Las legumbres tienen una larga vida útil y gozan de regularidad en sus precios. Almacenadas en recipientes herméticos pueden durar más de un año sin deteriorarse y prestarse a preparaciones culinarias múltiples en procesos morosos, a fuego lento, o raudos, en la olla express. Participan en elaboraciones complejas y elementales, platos fríos como ensaladas o calientes como potajes. Están señaladas nutritivamente entre los alimentos o superalimentos –según la expresión en boga– con mayores ventajas salutíferas. Son una fuente de proteínas poderosa de condición similar, incluso superior, a la proteína animal, aparte de la cualidad de ser proteína vegetal. Carecen de colesterol, tienen alto contenido de hierro y zinc, no tienen gluten, son ricas en nutrientes, minerales y vitaminas del grupo B, bajo índice glicémico, escaso contenido en grasas –a reserva de la que se les incorpore al cocinarlas o aliñarlas– e importante fuente de fibra. Su atributo flatulento para algunos organismos –que todo hay que decirlo– se disminuye o anula anticipando un breve hervido previo a la ejecución de la receta o incorporando a las cocciones especias o hierbas con propiedades carminativas, como el azafrán, el comino, el enebro o el cilantro.

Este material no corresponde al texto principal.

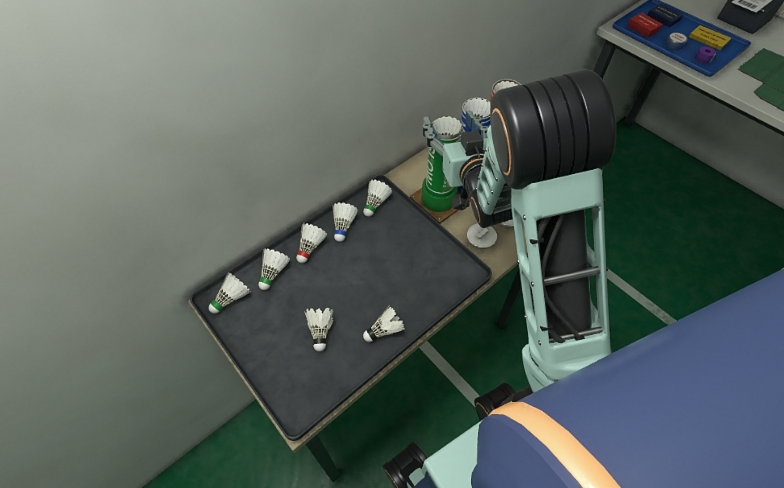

El año 2016 tuve la oportunidad de efectuar, por encargo de la FAO, el libro oficial de Naciones Unidas del Año Internacional de las Legumbres, una estupenda experiencia editorial de investigación y relaciones internacionales que compartí con Saúl Cepeda. Se distribuyó en 194 países y en seis ediciones impresas, inglés, francés, marroquí, chino, ruso y español, las lenguas oficiales de la ONU. Aún puede obtenerse, en papel o en su versión digital, dirigiéndose a www.fao.org Se trata de una obra profusamente ilustrada que se titula Semillas nutritivas para un futuro sostenible y comprende información extensa, gráficos de producción, consumo y tendencias, métodos culinarios y el mensaje de diez de países del mundo (Brasil, China, España, Estados Unidos, Marruecos, México, India, Pakistán, Tanzania y Turquía) caracterizados por su sólido interés por las legumbres, mediante la semblanza y las recetas personales de otros tantos chefs a los que entrevistamos.
Sigue llamándome la atención cómo reaccionan muchos españoles, más o menos informados en cuestiones alimenticias, cuando conocen el libro. Lo que más suele sorprender es que las lentejas, las alubias o los garbanzos merezcan tanto entusiasmo en cocinas relevantes de todo el mundo. Les extraña que un producto de naturaleza tan modesta, que aquí se ha considerado comida de resistencia o proteína del pobre y el confort soslayó, la prosperidad sustituye por la proteína animal y al que nuestra reciente curiosidad cosmopolita renuncia, fascinada por sushi y otras fruslerías sin raíz ni esencia local, merezca tanta atención. Acaso sea la oportunidad de que revisemos su alcance gastronómico, más allá del cocido o la fabada ocasionales, haciendo de la necesidad virtud.